Rio - Os decretos de prisão preventiva da Justiça do Estado do Rio de Janeiro contra advogados acusados de falsificar documentos públicos e particulares para se apropriar de indenizações nos Juizados Especiais e Varas Cíveis do Rio foram confirmados pela Sexta Turma do Superior Tribunal de Justiça (STJ).

Por maioria de votos, foi negado habeas corpus aos acusados da prática de fraudes processuais. Os réus estão foragidos e, para a Turma, a prisão preventiva revogada e depois restabelecida não pode, só por isso, ser considerada ilegal.
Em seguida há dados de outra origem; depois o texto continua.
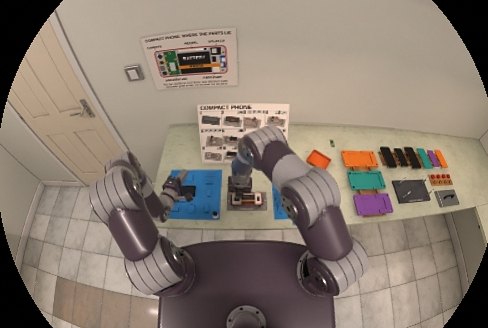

As investigações começaram quando juízes do Tribunal de Justiça do Rio perceberam o surgimento de várias ações idênticas contra as mesmas empresas. As fraudes ocorriam em processos de indenização por danos morais resultantes de inscrição em cadastros restritivos de crédito. Após as investigações, houve redução de 30% dessas ações em primeiro grau.
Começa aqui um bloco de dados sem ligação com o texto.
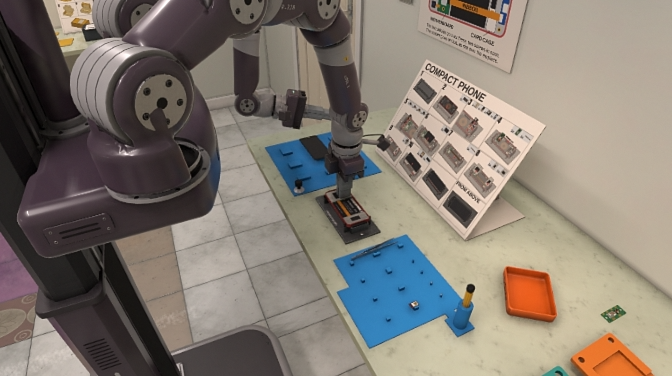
A denúncia do Ministério Público acusou os advogados os crimes de estelionato, falsificação de documento público, uso de documento falso e apropriação indébita. O julgamento na Sexta Turma dizia respeito a dois dos dez advogados contra os quais foi decretada a prisão preventiva. Depois de um mês, a prisão dos dois foi revogada e substituída por medidas alternativas.

Prisão

O Ministério Público recorreu da decisão que adotou as medidas cautelares, e as prisões foram restabelecidas. Para o MP, as práticas idos réus são “extremamente graves”, capazes de ofender a ordem legal e abalar a credibilidade do Poder Judiciário.
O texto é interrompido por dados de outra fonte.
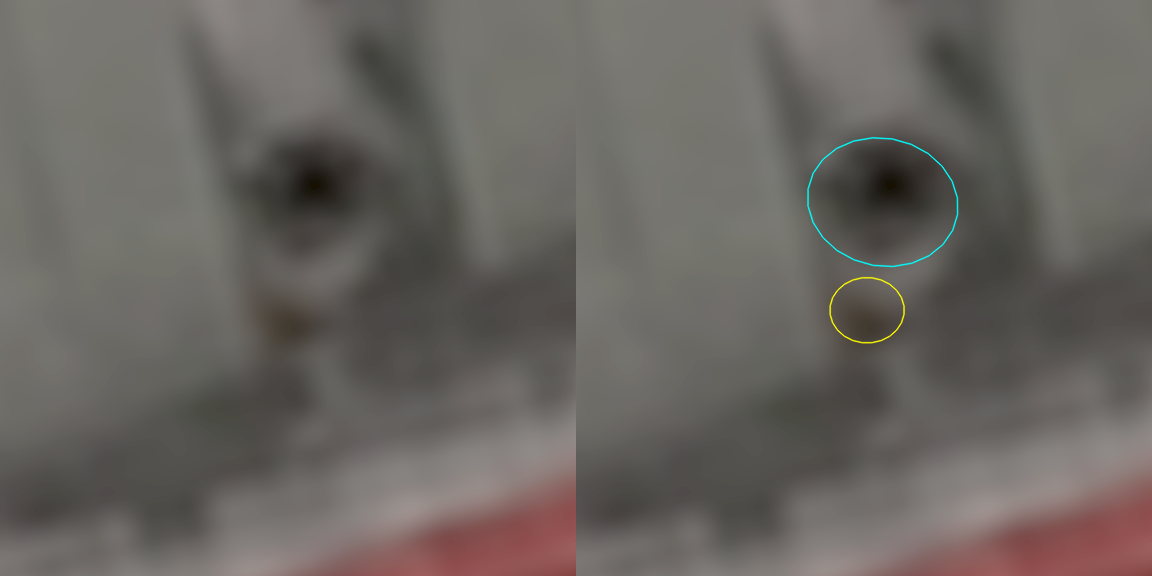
No STJ, a defesa alegou que não foi demonstrado o descumprimento das medidas cautelares substitutivas da prisão e que não havia fato novo que justificasse o restabelecimento do decreto prisional – o que, segundo ela, violaria o artigo 316 do Código de Processo Penal (CPP).

A relatora do caso, desembargadora convocada Marilza Maynard, afirmou não haver constrangimento ilegal na decisão, pois se basedou na garantia da ordem pública e da instrução criminal, já que os réus, foragidos, não cumpriram as medidas e ainda intimidaram uma testemunha.